Wie schon „Der Abgrund“ ist auch „Im Bruchteil der Sekunde“ ein Thriller über die Leute, die sich von Amts wegen um den Schutz von wichtigen Leuten oder um deren Befreiung kümmern. In „Der Abgrund“ war es der Angehörige eines Geiselbefreiungsteams des FBI, in „Sekunde“ sind es zwei Secret-Service-Agenten, die von Unbekannten als unfähig bloßgestellt werden. Und wie Michelle Maxwell richtig erkannt hat, gibt es mehrere Verbindungen zwischen den Fällen Clyde Ritter, Howard Jennings und John Bruno. Wie sich der erfahrene Leser leicht zusammenreimen kann, steckt eine groß angelegte Verschwörung dahinter.
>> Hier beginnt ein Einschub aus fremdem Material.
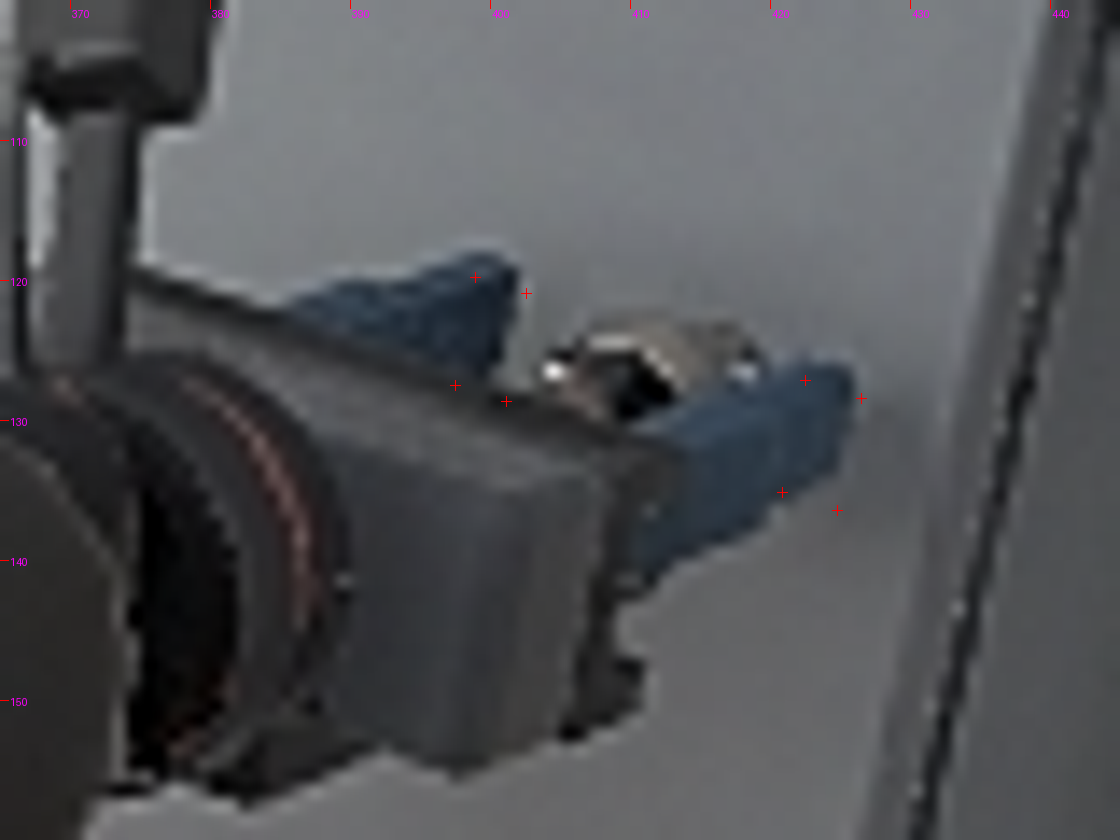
Deren Zweck ist ziemlich eindeutig: Vergeltung. Doch wofür?

Eine der Schlüsselfiguren ist der Mann, der Clyde Ritter erschoss. Der College-Professor Arnold Ramsey war Politologe an einem unbedeutenden College in der Provinz, dabei hatte er einen guten Uni-Berkeley-Abschluss. Wie sich nach längeren Nachforschungen zeigt, war Ramsey politisch engagiert und demonstrierte 1974 in Washington, D.C., gegen Nixon (der Vietnamkrieg endete 1973, aber Nixon stürzte über die Watergate-Affäre). Und in dieser Zeit, die 30 Jahre zurückliegt, befindet sich der Schlüssel zu der Verschwörung. Da sind sich Sean King und Michelle Maxwell zunehmend sicher.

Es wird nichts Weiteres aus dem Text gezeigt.